The Zambia Integrated Health Situation Room centralizes health data for HIV, Tuberculosis (TB), maternal health and Malaria to ensure more effective and precise programming to reach more people with services.
Lusaka/ZAMBIA, 6 March 2018—Inonge Mutukwa Wina, the Vice-President of Zambia, and Michel Sidibé, Executive Director of the Joint United Nations Programme on HIV/AIDS (UNAIDS), today launched an innovative new tool to track progress and identify gaps in HIV, TB, maternal health and Malaria programming in Zambia.
The Zambia Integrated Health Situation Room shows in real-time service delivery data and produces a comprehensive picture and understanding of key health areas in Zambia. It enables quick feedback on results at county and community levels and identifies bottlenecks to service delivery. It aims to expedite and streamline communication between policymakers and implementers to Fast-Track the national AIDS response towards Ending AIDS as a public health threat by 2030.
“The e-government system is being implemented to improve the quality of lives of the people of Zambia. This will be done by increasing access to information, ensuring accountability and timely decision-making by policy makers,” said Ms Wina during the launch.

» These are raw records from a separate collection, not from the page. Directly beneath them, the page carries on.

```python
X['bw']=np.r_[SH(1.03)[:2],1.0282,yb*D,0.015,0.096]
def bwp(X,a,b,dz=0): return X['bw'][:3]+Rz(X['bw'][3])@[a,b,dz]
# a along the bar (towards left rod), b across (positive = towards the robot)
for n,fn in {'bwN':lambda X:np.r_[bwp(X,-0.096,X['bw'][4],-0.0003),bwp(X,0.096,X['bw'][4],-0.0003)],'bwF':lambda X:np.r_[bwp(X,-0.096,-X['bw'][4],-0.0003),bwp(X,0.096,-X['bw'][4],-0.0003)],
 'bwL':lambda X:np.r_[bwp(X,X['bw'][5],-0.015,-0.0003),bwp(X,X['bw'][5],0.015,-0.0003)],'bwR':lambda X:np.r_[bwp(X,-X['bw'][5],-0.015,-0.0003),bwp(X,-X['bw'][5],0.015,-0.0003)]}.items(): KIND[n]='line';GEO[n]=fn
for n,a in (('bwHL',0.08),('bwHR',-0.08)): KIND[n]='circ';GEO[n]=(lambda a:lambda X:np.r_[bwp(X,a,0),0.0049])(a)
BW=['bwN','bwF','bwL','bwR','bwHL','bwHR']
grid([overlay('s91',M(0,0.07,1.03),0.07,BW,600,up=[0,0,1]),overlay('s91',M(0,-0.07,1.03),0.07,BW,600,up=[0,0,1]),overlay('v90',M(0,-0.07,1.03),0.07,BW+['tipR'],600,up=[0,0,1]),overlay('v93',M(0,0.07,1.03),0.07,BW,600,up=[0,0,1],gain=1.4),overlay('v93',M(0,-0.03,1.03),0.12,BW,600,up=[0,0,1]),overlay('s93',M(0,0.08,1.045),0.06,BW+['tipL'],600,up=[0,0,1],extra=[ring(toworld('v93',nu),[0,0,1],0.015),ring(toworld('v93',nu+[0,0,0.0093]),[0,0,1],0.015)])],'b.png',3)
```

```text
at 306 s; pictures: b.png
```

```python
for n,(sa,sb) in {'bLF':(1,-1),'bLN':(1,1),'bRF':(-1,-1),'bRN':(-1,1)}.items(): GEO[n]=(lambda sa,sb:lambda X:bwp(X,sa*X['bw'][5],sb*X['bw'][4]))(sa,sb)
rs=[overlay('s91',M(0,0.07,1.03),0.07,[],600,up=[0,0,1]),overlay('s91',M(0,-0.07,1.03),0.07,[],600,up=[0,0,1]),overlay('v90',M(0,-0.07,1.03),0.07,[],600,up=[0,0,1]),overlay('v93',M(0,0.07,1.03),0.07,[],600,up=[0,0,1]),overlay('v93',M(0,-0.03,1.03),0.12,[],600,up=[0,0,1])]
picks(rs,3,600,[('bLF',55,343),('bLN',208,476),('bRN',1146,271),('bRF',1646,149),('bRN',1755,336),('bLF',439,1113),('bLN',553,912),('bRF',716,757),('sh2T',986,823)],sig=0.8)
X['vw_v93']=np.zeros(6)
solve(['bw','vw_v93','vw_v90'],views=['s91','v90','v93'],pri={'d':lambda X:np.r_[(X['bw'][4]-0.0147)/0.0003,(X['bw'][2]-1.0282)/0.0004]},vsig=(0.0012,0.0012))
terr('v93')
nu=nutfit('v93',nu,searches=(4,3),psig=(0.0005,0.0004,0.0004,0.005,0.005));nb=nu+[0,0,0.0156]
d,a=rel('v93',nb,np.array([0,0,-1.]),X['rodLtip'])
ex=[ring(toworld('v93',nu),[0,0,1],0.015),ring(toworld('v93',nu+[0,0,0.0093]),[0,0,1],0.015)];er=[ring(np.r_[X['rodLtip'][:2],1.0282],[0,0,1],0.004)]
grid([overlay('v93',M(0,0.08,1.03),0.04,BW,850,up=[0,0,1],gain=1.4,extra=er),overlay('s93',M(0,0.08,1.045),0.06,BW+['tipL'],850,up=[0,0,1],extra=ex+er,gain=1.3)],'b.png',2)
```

Data from the Integrated Health Situation Room shows that, in 2017, Zambia had approximately 830 000 people on HIV treatment. In the same year, more than 820 000 pregnant women were tested for HIV. Of the 76 000 mothers needing HIV treatment in 2017, 89% (68 000) received it. Part of the success of the high coverage of the prevention of mother-to-child transmission of HIV programme in Zambia is that more babies are being delivered in facilities—currently 70% of births. This ensures that pregnant women living with HIV are diagnosed early and receive HIV treatment.
The Integrated Health Situation Room therefore enables programme staff to intensify local efforts to ensure that adults and children living with HIV have regular access to care and that HIV treatment stocks are replenished quickly should stock-outs occur.
“We can move from vulnerability to resilience only if communities have more information, access to resources and overall a more equitable social fabric,” said Mr Sidibé.
The Zambia Integrated Health Situation Room, developed by the Zambia Ministry of Health, in collaboration with UNAIDS, is supported by the Government of Sweden (SIDA), the Center for Disease Control (CDC) and other partners, which contributed resources as part of their continued support to improving monitoring and evaluation of the global AIDS epidemic.